Olivia: We love you, Kiki. I know most of her scenes were cut, but she was great and was able to show more range here.

Jen: It doesn’t make sense to me (again) how if you die in the game, you die in real life.

Brooke: The logistics of the world this movie built don’t really make any sense, ultimately.

Olivia: I think if you want to leave the simulation, they kill you.

Danielle: I think Kiki’s character is dead, so is Chris Pine. And Gemma Chan took over.

Olivia: Gemma Chan got so cheated!

Andrea: It’s criminal how underused she was.

Matthew: I thought Gemma Chan got a juicy attempt at a Best Supporting Actress monologue and that’s fine!

Olivia: One thing that really bothers me is that making Gemma Chan complicit opens up a whole dialogue about Asians buying into the model-minority myth and trying to aspire to whiteness. But this film is not interested in going there.

Brooke: Also, the original screenplay’s ending, written by Dick Van Dyke’s grandsons, is different. Long story short, Alice finds an exit portal in a house for sale on the block, goes into it and comes out in 2050, finds out she’s been living in a simulation called “Alt-life” and has filed for divorce from Jack.

Andrea: Dear Lord.

Matthew: Seems extraneous to me! We all basically got that without all of that rigamarole.

Brooke: But wait, there’s more! She goes back into the simulation, confronts her husband and threatens to shove a broom inside of him until he relents, then she goes back to 2050 where he follows her and she stabs him in self defense.

Matthew: He survives and goes on to found One Direction. Finally, he finds the community he was looking for.

Jen: It ends with everyone yelling “the aristocrats” in unison.

Danielle: Wait, what happens next! I’m hooked.

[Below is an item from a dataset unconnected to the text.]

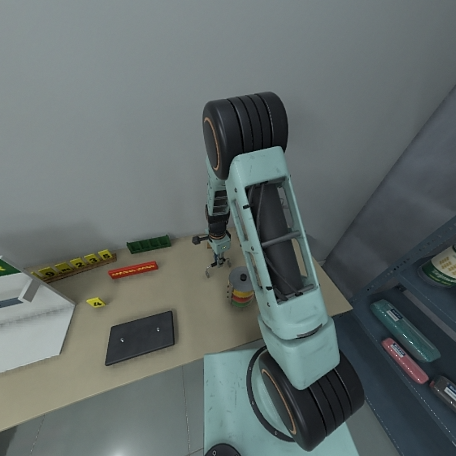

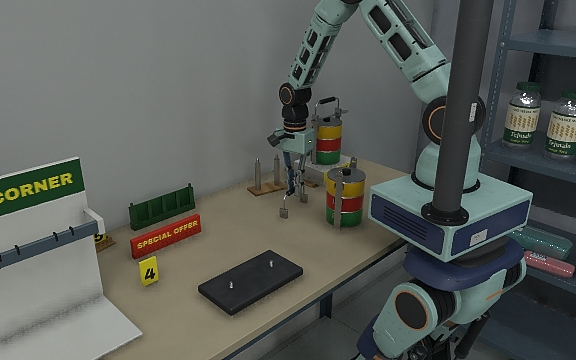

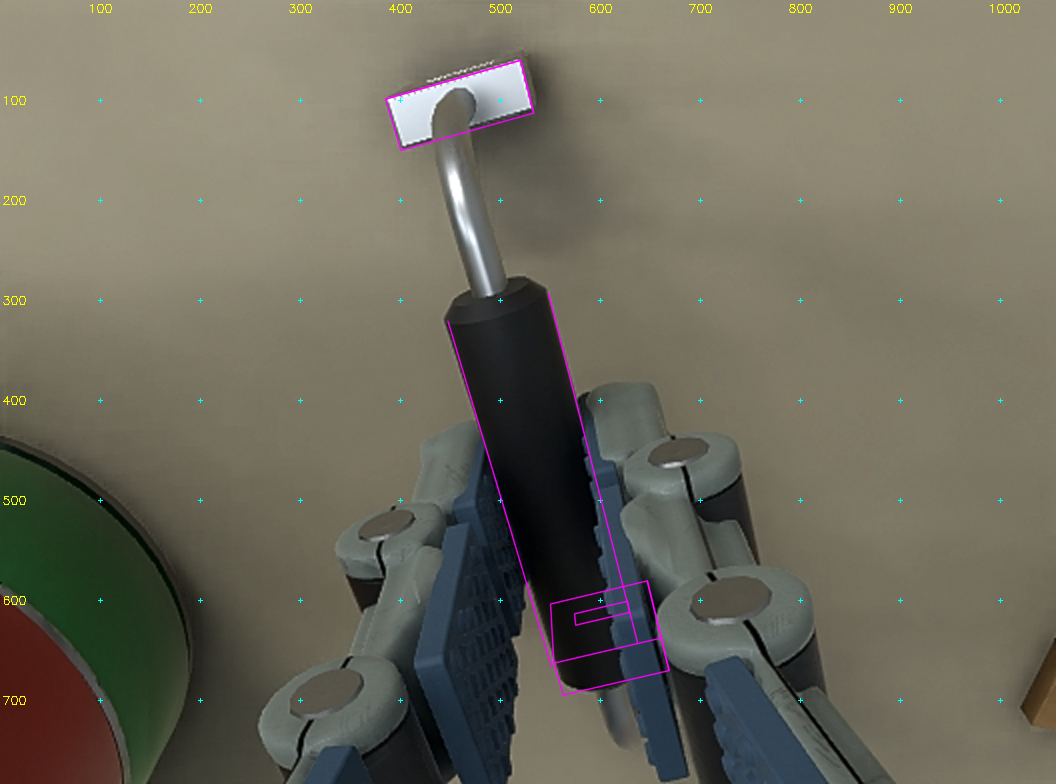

Brooke: Alice wakes up in 1950, the hospital tells her she killed her husband and is delusional because she was yelling about a future where women are empowered. Then Bunny comes to visit her at the institution, and whispers that there’s another exit portal, which Alice walks toward to go back to 2050, I guess.

Matthew: My main takeaway on this movie is it’s doing Too Much. And I apparently only saw the 50 percent version!

Brooke: This movie is definitely doing Too Much, yet I do think it has cult-classic energy. I had fun with it. Style over substance …

Jen: I would watch a four-hour Zack Snyder–cut version of this.

Matthew: I still enjoyed it! And I think if it wasn’t by an O.C. actress named Olivia Wilde who ran away with a pop star and all the rest, we would all be like, Fun! B/B+.

Andrea: Mid is fine and can be thoroughly enjoyed! Not everything has to be award worthy.

Jen: It was fine, better with a cocktail, best to not ever think about it again.

Danielle: I felt set up for a sequel with Gemma Chan.

Danya: I would watch a sequel where the women revolt and try and overhaul the men to escape. It was joyful to watch with a theater of mostly women giggling together.

Olivia: I really hope all this drama doesn’t keep Olivia Wilde from making more films. Chris Pine should play more handsome creeps.

Brooke: If one thing can be said about this movie, it’s that it was definitely a movie.